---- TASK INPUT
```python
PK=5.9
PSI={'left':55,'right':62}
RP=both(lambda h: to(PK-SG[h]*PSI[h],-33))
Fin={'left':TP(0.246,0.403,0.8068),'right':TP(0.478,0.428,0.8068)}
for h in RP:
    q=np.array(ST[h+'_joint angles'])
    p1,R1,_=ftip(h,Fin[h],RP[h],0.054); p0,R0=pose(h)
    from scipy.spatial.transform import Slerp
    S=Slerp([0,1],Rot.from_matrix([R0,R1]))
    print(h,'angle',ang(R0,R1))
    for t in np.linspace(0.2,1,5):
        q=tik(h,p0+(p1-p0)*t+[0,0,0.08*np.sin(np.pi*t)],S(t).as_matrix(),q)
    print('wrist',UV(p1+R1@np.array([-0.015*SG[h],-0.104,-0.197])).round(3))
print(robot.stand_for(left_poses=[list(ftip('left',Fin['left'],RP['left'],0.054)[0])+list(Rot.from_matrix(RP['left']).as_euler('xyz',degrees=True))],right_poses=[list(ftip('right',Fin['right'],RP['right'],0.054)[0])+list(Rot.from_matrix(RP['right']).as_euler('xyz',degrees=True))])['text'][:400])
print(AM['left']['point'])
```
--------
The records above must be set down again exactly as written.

```python
PK=5.9
PSI={'left':55,'right':62}
RP=both(lambda h: to(PK-SG[h]*PSI[h],-33))
Fin={'left':TP(0.246,0.403,0.8068),'right':TP(0.478,0.428,0.8068)}
for h in RP:
    q=np.array(ST[h+'_joint angles'])
    p1,R1,_=ftip(h,Fin[h],RP[h],0.054); p0,R0=pose(h)
    from scipy.spatial.transform import Slerp
    S=Slerp([0,1],Rot.from_matrix([R0,R1]))
    print(h,'angle',ang(R0,R1))
    for t in np.linspace(0.2,1,5):
        q=tik(h,p0+(p1-p0)*t+[0,0,0.08*np.sin(np.pi*t)],S(t).as_matrix(),q)
    print('wrist',UV(p1+R1@np.array([-0.015*SG[h],-0.104,-0.197])).round(3))
print(robot.stand_for(left_poses=[list(ftip('left',Fin['left'],RP['left'],0.054)[0])+list(Rot.from_matrix(RP['left']).as_euler('xyz',degrees=True))],right_poses=[list(ftip('right',Fin['right'],RP['right'],0.054)[0])+list(Rot.from_matrix(RP['right']).as_euler('xyz',degrees=True))])['text'][:400])
print(AM['left']['point'])
```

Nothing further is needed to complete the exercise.